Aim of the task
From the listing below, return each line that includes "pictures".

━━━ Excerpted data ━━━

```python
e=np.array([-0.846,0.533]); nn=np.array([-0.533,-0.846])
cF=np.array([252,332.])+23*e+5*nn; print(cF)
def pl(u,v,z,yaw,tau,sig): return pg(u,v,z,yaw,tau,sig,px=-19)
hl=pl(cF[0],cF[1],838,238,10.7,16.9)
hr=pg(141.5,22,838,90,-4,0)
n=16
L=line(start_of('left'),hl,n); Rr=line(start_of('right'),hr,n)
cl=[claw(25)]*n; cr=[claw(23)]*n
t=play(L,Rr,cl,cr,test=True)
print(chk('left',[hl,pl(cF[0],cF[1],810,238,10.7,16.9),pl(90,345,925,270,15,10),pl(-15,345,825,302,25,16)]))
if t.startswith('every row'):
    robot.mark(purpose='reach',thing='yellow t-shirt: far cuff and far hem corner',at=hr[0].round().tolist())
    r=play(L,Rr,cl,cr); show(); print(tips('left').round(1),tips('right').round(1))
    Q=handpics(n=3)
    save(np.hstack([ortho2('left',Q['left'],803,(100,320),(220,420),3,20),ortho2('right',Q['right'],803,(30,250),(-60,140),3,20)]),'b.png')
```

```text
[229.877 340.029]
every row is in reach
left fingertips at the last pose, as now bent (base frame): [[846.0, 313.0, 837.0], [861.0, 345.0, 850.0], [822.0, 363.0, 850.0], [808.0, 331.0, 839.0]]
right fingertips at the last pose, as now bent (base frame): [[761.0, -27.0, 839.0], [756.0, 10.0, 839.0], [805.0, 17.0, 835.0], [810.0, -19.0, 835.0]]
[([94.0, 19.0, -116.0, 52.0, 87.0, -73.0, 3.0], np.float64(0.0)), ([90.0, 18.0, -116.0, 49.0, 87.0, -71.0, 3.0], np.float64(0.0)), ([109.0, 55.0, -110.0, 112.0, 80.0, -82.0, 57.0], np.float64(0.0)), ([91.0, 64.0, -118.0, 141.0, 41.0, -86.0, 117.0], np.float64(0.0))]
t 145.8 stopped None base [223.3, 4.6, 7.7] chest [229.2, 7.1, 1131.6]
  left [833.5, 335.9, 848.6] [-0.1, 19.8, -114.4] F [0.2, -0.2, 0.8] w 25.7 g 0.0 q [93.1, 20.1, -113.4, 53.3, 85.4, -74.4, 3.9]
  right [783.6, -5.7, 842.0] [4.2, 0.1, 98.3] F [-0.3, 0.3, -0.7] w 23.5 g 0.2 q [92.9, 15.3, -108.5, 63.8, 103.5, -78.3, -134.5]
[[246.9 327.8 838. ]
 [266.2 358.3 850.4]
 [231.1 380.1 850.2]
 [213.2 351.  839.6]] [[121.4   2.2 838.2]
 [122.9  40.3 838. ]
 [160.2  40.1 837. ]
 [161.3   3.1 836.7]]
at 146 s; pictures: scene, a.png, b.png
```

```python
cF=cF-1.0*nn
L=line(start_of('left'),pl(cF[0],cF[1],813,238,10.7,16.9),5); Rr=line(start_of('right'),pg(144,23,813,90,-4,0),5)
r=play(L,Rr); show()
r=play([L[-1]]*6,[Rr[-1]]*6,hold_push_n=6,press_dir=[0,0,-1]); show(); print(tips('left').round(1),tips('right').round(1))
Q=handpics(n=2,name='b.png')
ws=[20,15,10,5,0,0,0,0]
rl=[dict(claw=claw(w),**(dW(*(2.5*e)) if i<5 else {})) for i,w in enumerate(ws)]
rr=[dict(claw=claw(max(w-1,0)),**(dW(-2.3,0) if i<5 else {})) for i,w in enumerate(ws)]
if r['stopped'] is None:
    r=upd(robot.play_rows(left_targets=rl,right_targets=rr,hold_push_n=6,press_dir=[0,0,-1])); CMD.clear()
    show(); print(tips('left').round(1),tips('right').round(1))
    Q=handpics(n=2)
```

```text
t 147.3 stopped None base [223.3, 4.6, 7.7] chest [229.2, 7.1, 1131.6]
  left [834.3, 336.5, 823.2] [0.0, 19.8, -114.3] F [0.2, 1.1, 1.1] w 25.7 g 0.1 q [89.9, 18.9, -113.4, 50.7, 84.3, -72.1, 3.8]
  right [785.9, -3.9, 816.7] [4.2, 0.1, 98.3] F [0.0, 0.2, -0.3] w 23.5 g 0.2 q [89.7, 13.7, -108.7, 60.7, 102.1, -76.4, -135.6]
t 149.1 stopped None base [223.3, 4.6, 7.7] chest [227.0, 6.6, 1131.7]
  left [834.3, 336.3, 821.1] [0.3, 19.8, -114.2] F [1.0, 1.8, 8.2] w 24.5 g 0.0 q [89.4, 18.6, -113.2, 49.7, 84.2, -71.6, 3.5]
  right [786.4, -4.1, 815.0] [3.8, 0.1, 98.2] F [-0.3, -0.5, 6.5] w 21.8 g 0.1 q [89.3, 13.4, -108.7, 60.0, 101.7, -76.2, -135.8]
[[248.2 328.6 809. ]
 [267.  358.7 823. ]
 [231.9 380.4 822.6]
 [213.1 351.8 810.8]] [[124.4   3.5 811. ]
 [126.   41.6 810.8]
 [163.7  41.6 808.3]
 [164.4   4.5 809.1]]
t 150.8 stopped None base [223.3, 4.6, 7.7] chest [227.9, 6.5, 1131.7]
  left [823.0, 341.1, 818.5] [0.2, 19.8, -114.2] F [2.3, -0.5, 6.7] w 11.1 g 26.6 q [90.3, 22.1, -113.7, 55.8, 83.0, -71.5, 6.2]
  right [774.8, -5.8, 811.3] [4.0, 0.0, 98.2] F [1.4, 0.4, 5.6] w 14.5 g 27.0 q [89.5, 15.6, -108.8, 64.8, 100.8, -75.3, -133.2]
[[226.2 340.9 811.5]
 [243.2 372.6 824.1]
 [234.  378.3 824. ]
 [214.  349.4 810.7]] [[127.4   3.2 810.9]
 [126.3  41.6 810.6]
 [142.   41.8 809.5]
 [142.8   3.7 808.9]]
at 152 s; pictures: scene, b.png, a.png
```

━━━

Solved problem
at 146 s; pictures: scene, a.png, b.png
at 152 s; pictures: scene, b.png, a.png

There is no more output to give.